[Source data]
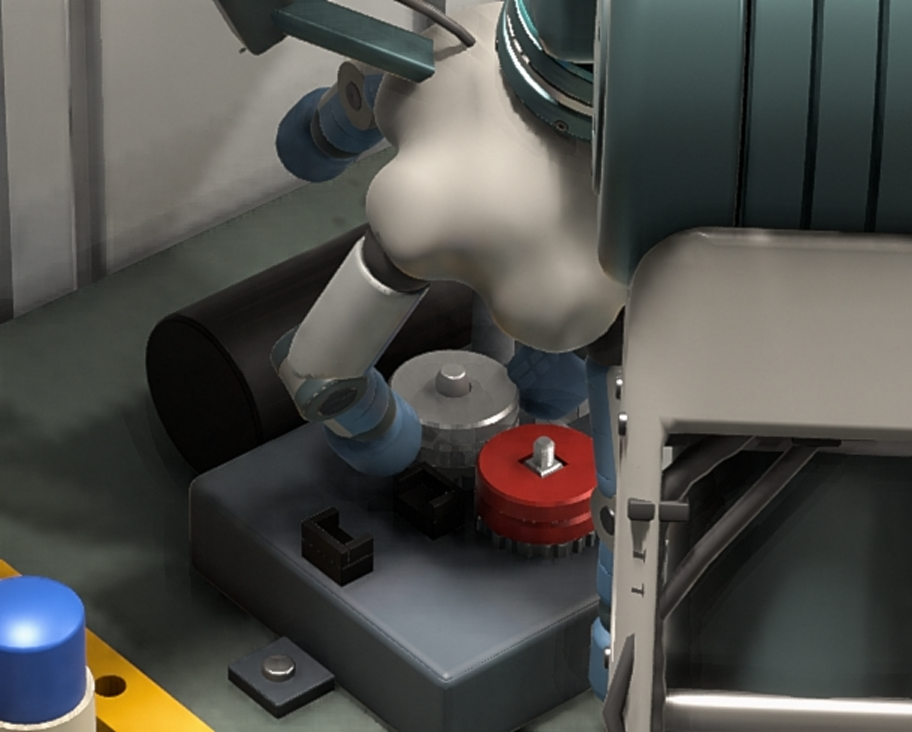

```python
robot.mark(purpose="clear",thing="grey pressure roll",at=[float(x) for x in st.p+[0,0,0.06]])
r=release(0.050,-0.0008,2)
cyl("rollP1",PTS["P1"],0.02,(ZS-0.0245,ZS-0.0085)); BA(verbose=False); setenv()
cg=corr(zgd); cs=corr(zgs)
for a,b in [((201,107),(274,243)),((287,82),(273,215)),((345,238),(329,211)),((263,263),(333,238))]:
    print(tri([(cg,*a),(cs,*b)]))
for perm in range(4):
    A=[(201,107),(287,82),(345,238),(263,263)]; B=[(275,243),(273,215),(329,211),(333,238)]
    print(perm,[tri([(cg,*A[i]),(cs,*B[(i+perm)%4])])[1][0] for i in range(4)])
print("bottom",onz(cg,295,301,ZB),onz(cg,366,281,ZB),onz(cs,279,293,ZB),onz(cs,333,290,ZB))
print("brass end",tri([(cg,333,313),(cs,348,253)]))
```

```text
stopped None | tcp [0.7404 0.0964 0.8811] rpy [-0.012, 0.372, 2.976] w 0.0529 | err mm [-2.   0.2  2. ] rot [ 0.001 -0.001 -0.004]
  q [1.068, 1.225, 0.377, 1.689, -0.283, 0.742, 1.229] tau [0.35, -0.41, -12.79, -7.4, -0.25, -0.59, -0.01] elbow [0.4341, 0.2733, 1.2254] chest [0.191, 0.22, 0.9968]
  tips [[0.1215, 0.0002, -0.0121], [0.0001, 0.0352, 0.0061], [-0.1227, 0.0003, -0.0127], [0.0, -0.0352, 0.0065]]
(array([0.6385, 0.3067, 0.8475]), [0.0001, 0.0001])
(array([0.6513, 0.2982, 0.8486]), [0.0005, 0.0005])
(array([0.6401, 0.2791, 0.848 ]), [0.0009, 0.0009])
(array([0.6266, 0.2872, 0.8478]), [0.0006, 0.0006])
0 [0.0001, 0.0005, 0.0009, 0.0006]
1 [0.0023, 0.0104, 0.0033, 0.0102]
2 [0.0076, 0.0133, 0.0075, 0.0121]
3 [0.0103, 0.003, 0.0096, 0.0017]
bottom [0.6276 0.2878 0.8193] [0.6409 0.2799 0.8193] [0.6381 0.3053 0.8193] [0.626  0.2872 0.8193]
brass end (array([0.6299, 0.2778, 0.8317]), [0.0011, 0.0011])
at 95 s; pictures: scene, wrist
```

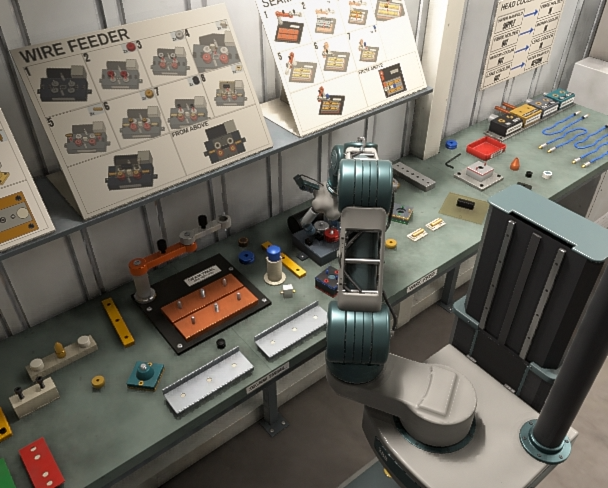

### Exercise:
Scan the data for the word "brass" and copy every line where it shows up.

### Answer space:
print("brass end",tri([(cg,333,313),(cs,348,253)]))
brass end (array([0.6299, 0.2778, 0.8317]), [0.0011, 0.0011])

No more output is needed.